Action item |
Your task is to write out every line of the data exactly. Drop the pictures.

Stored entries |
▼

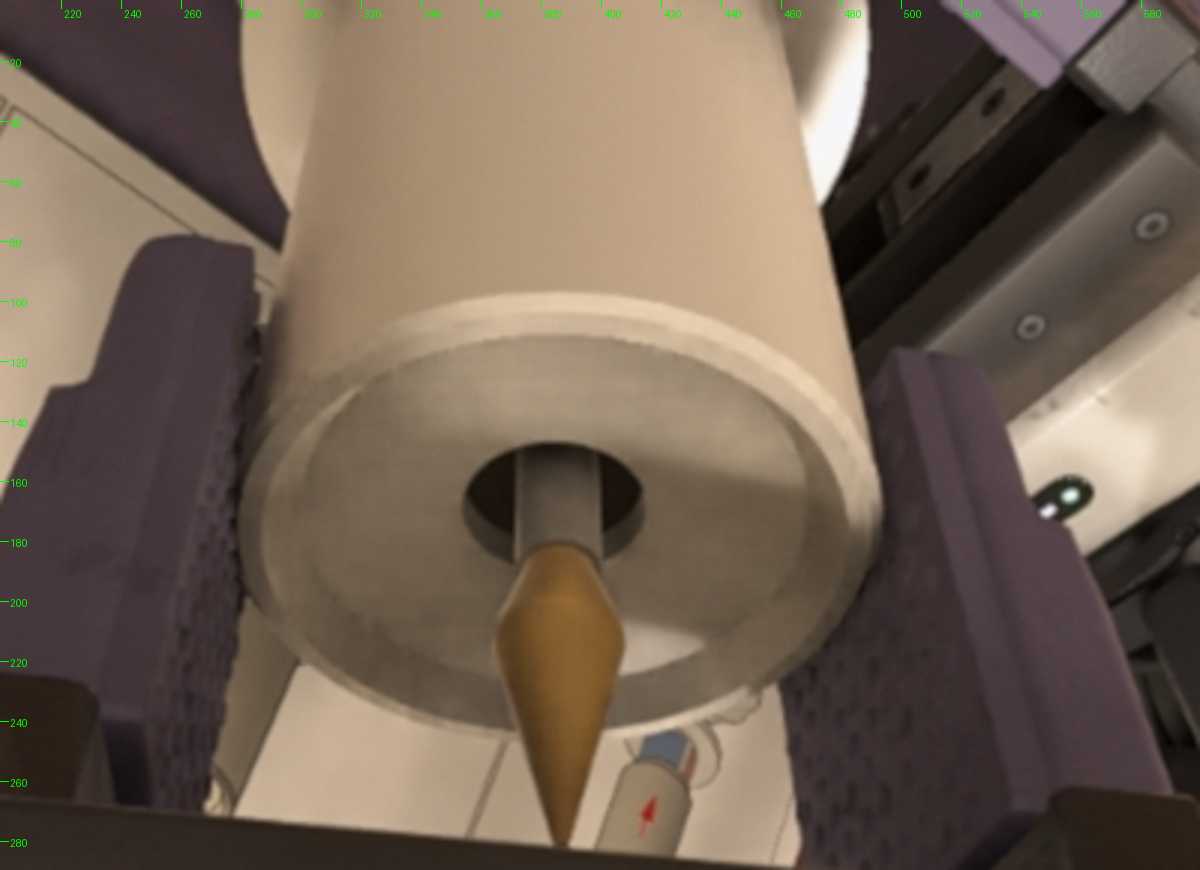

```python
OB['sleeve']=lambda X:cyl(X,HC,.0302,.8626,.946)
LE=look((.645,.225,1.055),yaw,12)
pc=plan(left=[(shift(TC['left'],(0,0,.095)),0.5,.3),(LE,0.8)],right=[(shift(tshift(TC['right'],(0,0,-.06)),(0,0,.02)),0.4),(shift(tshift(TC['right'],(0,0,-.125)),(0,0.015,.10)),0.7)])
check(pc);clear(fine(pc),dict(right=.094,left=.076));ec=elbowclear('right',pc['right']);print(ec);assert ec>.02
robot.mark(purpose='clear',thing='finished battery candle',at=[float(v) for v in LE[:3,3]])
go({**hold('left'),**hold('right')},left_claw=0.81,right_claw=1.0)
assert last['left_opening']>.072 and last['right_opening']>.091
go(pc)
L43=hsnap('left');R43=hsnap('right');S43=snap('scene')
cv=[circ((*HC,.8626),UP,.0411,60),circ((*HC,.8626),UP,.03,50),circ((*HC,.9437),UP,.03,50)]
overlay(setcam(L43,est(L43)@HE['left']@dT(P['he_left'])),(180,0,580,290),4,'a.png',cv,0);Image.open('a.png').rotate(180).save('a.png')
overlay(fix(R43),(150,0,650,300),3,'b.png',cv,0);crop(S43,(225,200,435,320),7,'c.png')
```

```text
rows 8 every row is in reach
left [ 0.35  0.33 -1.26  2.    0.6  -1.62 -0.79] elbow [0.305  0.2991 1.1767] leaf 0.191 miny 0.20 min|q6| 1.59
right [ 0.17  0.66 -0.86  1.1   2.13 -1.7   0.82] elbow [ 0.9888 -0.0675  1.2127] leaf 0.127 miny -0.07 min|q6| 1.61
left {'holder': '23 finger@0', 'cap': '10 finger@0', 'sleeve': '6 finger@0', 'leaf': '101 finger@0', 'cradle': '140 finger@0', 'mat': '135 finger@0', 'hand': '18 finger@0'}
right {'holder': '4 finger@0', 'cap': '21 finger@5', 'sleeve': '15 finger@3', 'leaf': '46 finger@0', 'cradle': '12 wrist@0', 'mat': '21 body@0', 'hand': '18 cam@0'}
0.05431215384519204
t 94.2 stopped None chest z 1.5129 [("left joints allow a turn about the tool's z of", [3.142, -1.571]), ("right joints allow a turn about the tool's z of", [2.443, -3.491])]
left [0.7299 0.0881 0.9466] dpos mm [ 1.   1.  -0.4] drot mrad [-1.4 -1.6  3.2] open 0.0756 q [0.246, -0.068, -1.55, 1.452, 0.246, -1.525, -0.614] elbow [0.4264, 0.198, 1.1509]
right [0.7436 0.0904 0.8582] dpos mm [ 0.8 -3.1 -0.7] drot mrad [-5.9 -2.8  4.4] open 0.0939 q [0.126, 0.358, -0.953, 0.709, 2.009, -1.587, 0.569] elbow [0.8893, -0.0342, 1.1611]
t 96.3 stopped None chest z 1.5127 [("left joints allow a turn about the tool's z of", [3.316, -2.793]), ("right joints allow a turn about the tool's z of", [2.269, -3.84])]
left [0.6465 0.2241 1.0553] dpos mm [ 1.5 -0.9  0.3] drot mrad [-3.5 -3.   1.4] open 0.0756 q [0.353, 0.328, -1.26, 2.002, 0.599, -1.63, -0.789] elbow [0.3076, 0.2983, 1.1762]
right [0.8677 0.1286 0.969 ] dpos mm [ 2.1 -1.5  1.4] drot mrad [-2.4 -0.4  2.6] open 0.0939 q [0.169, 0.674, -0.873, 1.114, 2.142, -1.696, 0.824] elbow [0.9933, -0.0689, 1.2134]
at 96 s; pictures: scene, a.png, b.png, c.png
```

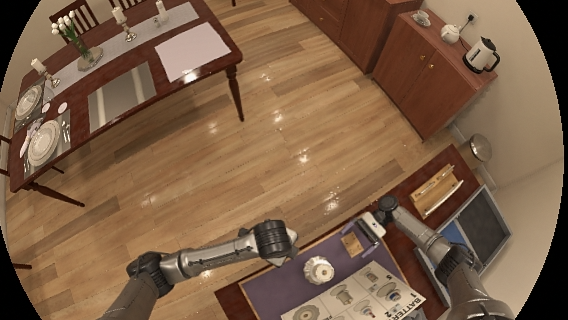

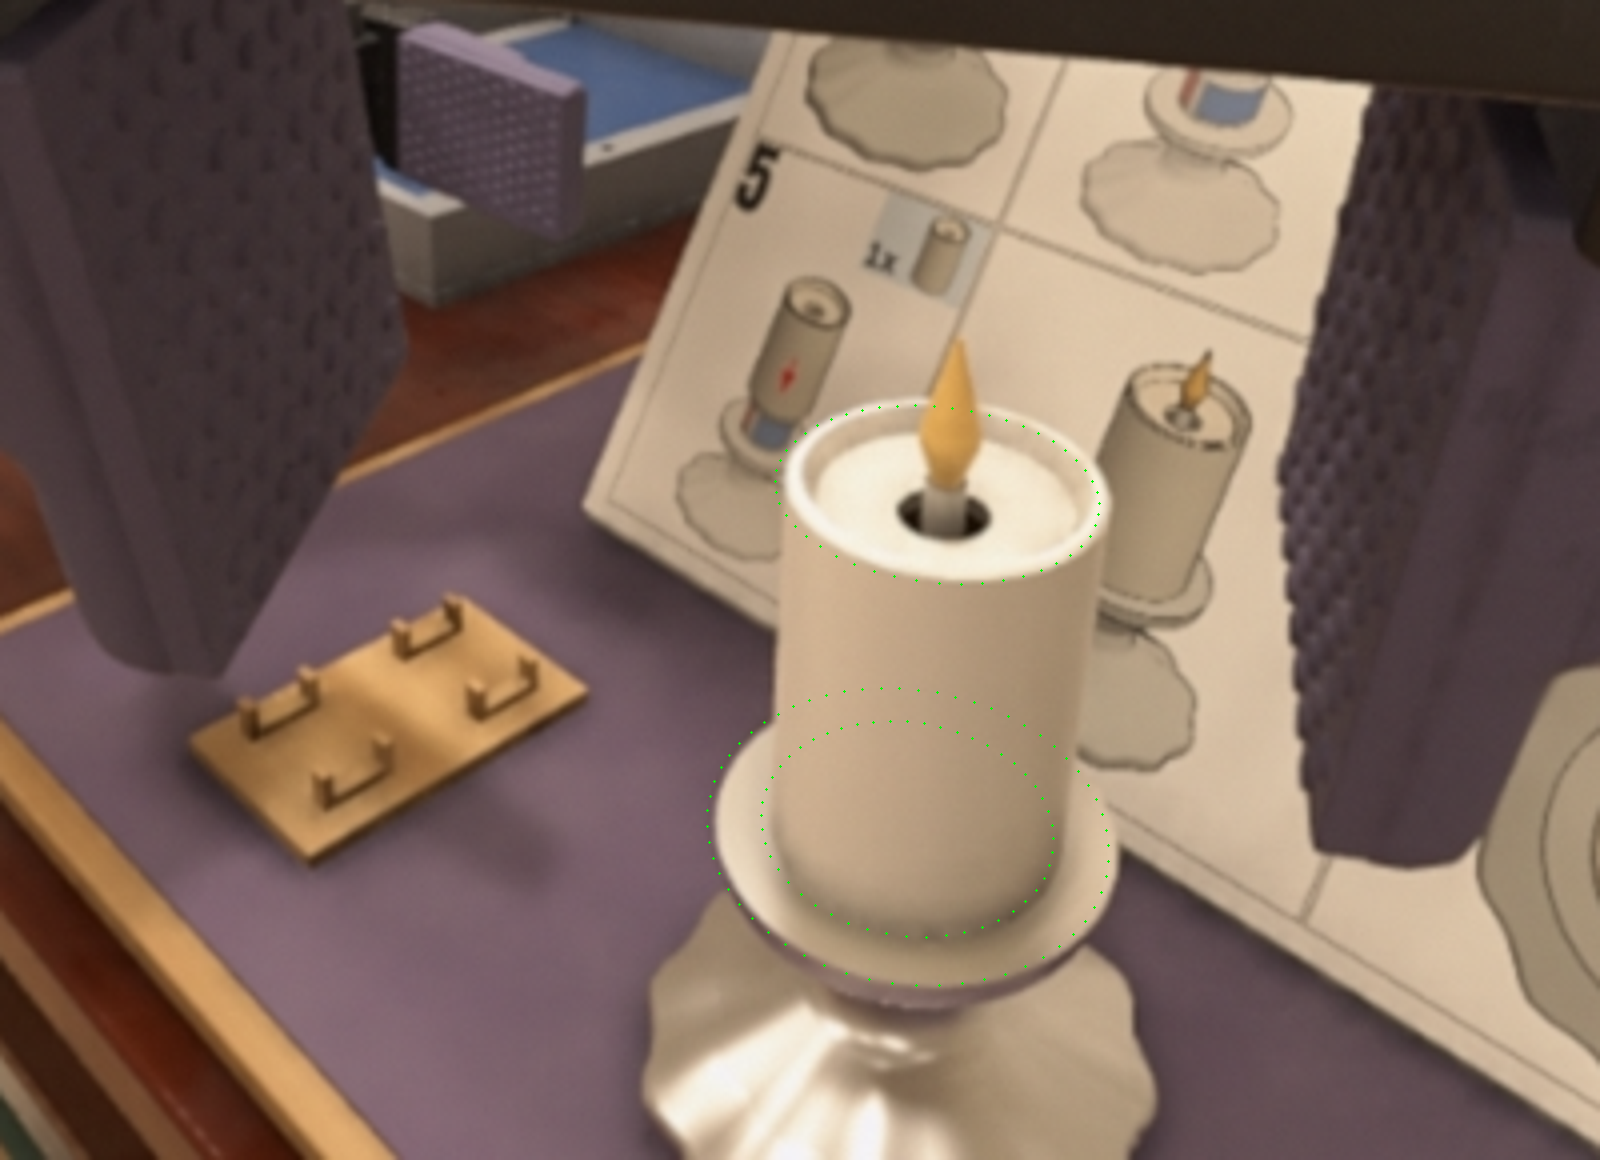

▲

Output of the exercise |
```python
OB['sleeve']=lambda X:cyl(X,HC,.0302,.8626,.946)
LE=look((.645,.225,1.055),yaw,12)
pc=plan(left=[(shift(TC['left'],(0,0,.095)),0.5,.3),(LE,0.8)],right=[(shift(tshift(TC['right'],(0,0,-.06)),(0,0,.02)),0.4),(shift(tshift(TC['right'],(0,0,-.125)),(0,0.015,.10)),0.7)])
check(pc);clear(fine(pc),dict(right=.094,left=.076));ec=elbowclear('right',pc['right']);print(ec);assert ec>.02
robot.mark(purpose='clear',thing='finished battery candle',at=[float(v) for v in LE[:3,3]])
go({**hold('left'),**hold('right')},left_claw=0.81,right_claw=1.0)
assert last['left_opening']>.072 and last['right_opening']>.091
go(pc)
L43=hsnap('left');R43=hsnap('right');S43=snap('scene')
cv=[circ((*HC,.8626),UP,.0411,60),circ((*HC,.8626),UP,.03,50),circ((*HC,.9437),UP,.03,50)]
overlay(setcam(L43,est(L43)@HE['left']@dT(P['he_left'])),(180,0,580,290),4,'a.png',cv,0);Image.open('a.png').rotate(180).save('a.png')
overlay(fix(R43),(150,0,650,300),3,'b.png',cv,0);crop(S43,(225,200,435,320),7,'c.png')
```

```text
rows 8 every row is in reach
left [ 0.35  0.33 -1.26  2.    0.6  -1.62 -0.79] elbow [0.305  0.2991 1.1767] leaf 0.191 miny 0.20 min|q6| 1.59
right [ 0.17  0.66 -0.86  1.1   2.13 -1.7   0.82] elbow [ 0.9888 -0.0675  1.2127] leaf 0.127 miny -0.07 min|q6| 1.61
left {'holder': '23 finger@0', 'cap': '10 finger@0', 'sleeve': '6 finger@0', 'leaf': '101 finger@0', 'cradle': '140 finger@0', 'mat': '135 finger@0', 'hand': '18 finger@0'}
right {'holder': '4 finger@0', 'cap': '21 finger@5', 'sleeve': '15 finger@3', 'leaf': '46 finger@0', 'cradle': '12 wrist@0', 'mat': '21 body@0', 'hand': '18 cam@0'}
0.05431215384519204
t 94.2 stopped None chest z 1.5129 [("left joints allow a turn about the tool's z of", [3.142, -1.571]), ("right joints allow a turn about the tool's z of", [2.443, -3.491])]
left [0.7299 0.0881 0.9466] dpos mm [ 1.   1.  -0.4] drot mrad [-1.4 -1.6  3.2] open 0.0756 q [0.246, -0.068, -1.55, 1.452, 0.246, -1.525, -0.614] elbow [0.4264, 0.198, 1.1509]
right [0.7436 0.0904 0.8582] dpos mm [ 0.8 -3.1 -0.7] drot mrad [-5.9 -2.8  4.4] open 0.0939 q [0.126, 0.358, -0.953, 0.709, 2.009, -1.587, 0.569] elbow [0.8893, -0.0342, 1.1611]
t 96.3 stopped None chest z 1.5127 [("left joints allow a turn about the tool's z of", [3.316, -2.793]), ("right joints allow a turn about the tool's z of", [2.269, -3.84])]
left [0.6465 0.2241 1.0553] dpos mm [ 1.5 -0.9  0.3] drot mrad [-3.5 -3.   1.4] open 0.0756 q [0.353, 0.328, -1.26, 2.002, 0.599, -1.63, -0.789] elbow [0.3076, 0.2983, 1.1762]
right [0.8677 0.1286 0.969 ] dpos mm [ 2.1 -1.5  1.4] drot mrad [-2.4 -0.4  2.6] open 0.0939 q [0.169, 0.674, -0.873, 1.114, 2.142, -1.696, 0.824] elbow [0.9933, -0.0689, 1.2134]
at 96 s; pictures: scene, a.png, b.png, c.png
```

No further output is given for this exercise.